- ICH GCP
- US Clinical Trials Registry
- Clinical Trial NCT05590962
Predictive Analytics and Behavioral Nudges to Improve Palliative Care in Advanced Cancer
Study Overview
Detailed Description
2.1 ADVANCED CANCER BURDEN Over half of patients with advanced cancer report moderate-to-severe symptom burden and poor quality of life - both of which are associated with up to 70% lower overall survival.1-3 Despite heavy symptom burden, 40% of patients with advanced cancer receive aggressive end-of-life care, including chemotherapy and lack of hospice referral close to death, that is not concordant with patient goals.4 Suboptimal symptom management, poor communication about expected treatment benefit, and lack of attention to patient goals and wishes near the end of life contribute to these gaps.5
2.2 PALLIATIVE CARE IMPROVES QUALITY OF LIFE & SYMPTOMS Palliative care is a medical specialty focused on providing relief from the symptoms and stress of serious illnesses such as cancer and is available in inpatient, outpatient, and community-based settings.6 Outpatient palliative care is available at 98% of NCI-designated cancer centers and 63% of non-NCI centers.7 Early outpatient palliative care concurrent with cancer-directed treatment improves quality of life, reduces symptom burden, and decreases rates of aggressive end-of-life care.8,9 Since 2017, the American Society of Clinical Oncology has recommended specialty outpatient palliative care consultation for patients within 8 weeks of advanced cancer diagnosis.10 During the COVID-19 pandemic, other organizations have called for earlier palliative care to ensure that high-risk cancer care meets patients' goals.11,12 Despite such guidelines, nearly two-thirds of patients with advanced cancer do not receive palliative care prior to death.4 Delayed or missed outpatient palliative care referrals are a major contributor to aggressive end-of-life care.8
2.3 PALLIATIVE CARE RARELY USED NCCN-based indications for palliative care referral include limited prognosis and prognostic risk factors, such as uncontrolled symptoms or poor performance status.13 Better awareness of mortality risk may inform clinicians' decisions around palliative care referral and prompt goal-concordant cancer care.14 However, oncologists correctly identify only 20% of patients with advanced cancer who will die in one year and overestimate prognosis for 70% of patients.15,16 Furthermore, existing palliative care triggers ignore patient- and cancer-specific heterogeneity in important variables such as laboratories and comorbidities.17
2.4 IMPROVE SHORT-TERM MORTALITY PREDICTION Advances in electronic health record (EHR) infrastructure and predictive analytics allow accurate and automated identification of patients with cancer at risk of short-term mortality. We have trained and deployed EHR-based predictive algorithms with better performance (c-statistic >0.80; sensitivity >60%) than traditional prognostic aids into routine oncology practice in order to identify patients who may benefit from early palliative care and advance care planning.18,19 At Tennessee Oncology, a rules-based automated EHR algorithm based on 14 components derived from 2021 NCCN guidelines (Exhibit 1) accurately identifies patients at risk of 180-day-month mortality.20 This algorithm has been incorporated in pilot studies, and has generated weekly reports of high-risk patients who may benefit from timely palliative care referral.

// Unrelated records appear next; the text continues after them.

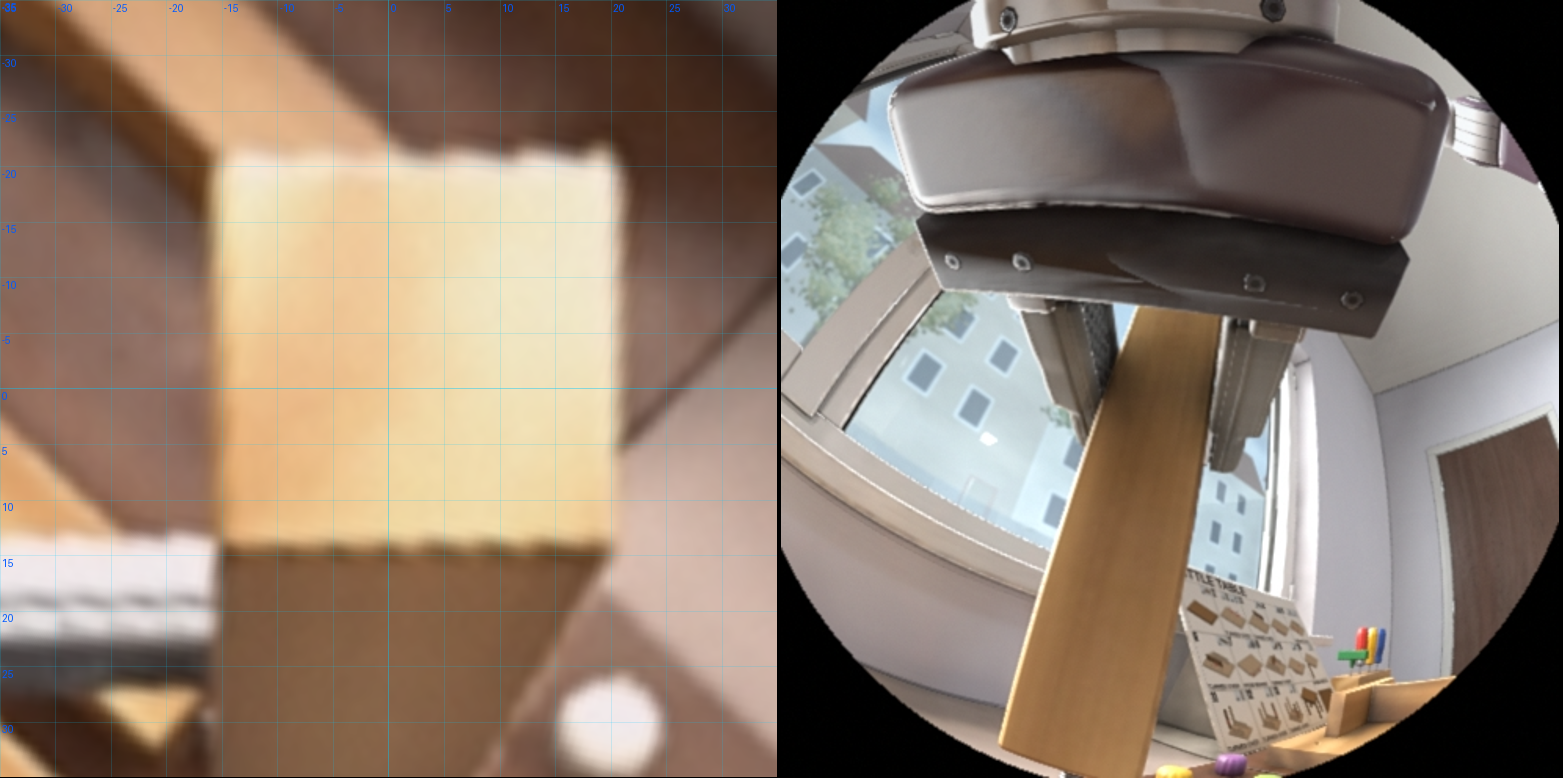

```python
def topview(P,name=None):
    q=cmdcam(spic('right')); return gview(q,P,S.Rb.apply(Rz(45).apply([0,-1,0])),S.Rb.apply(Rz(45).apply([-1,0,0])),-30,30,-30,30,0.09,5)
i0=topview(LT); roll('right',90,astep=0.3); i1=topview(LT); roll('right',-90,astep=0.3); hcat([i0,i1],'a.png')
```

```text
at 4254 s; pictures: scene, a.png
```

There is an urgent need to implement strategies based on algorithm-based triggers to increase early outpatient palliative care among patients with advanced cancer.

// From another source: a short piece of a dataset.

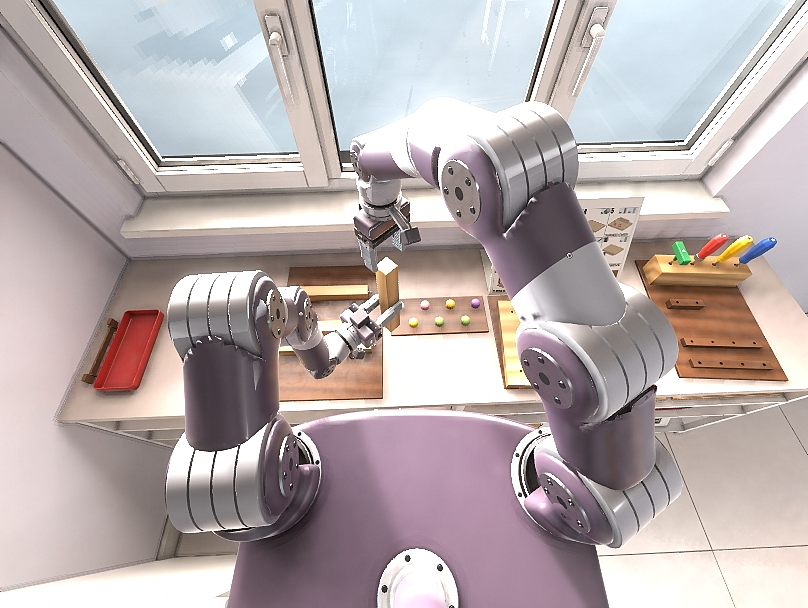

2.5 PALLIATIVE CARE UNDERUTILIZED Two-thirds of patients with advanced cancer do not receive palliative care prior to dying. Furthermore, clinicians underutilize palliative care, usually initiating referrals only 2 months before death. Lack of standardized referral and screening criteria for outpatient palliative care contributes to underutilization. This is particularly true for Black and Hispanic populations, for whom palliative care referrals are 50% lower compared to White populations.
2.6 PALLIATIVE CARE BIASES Status quo bias, which predisposes clinicians to continue current practice even if not the optimal option, may lead to delayed or missed palliative care referrals. Additionally, optimism bias, the cognitive bias that causes clinicians to believe that their own patients are at lesser risk of negative outcomes, may cause clinicians to underestimate a patient's mortality risk, thus delaying palliative care referral. Finally, overconfidence bias, the propensity to overestimate one's desired behaviors when it is not objectively reasonable, may lead clinicians to incorrectly believe they are initiating similar or more palliative care referrals than their peers.
2.7 PALLIATIVE CARE CONSTRAINTS Despite increasing availability in tertiary cancer care settings, specialty palliative care is sparsely available in community oncology practices - where 75% of patients receive their primary oncologic care. Furthermore, while the number of patients with cancer eligible for palliative care is expected to grow by 20% in the upcoming decade, there will be a shortage of 18,000 palliative care specialty physicians, particularly in the outpatient setting. Because of these capacity constraints, it is crucial to identify scalable strategies to automatically identify high-risk patients with advanced cancer in order to initiate timely outpatient palliative care referrals.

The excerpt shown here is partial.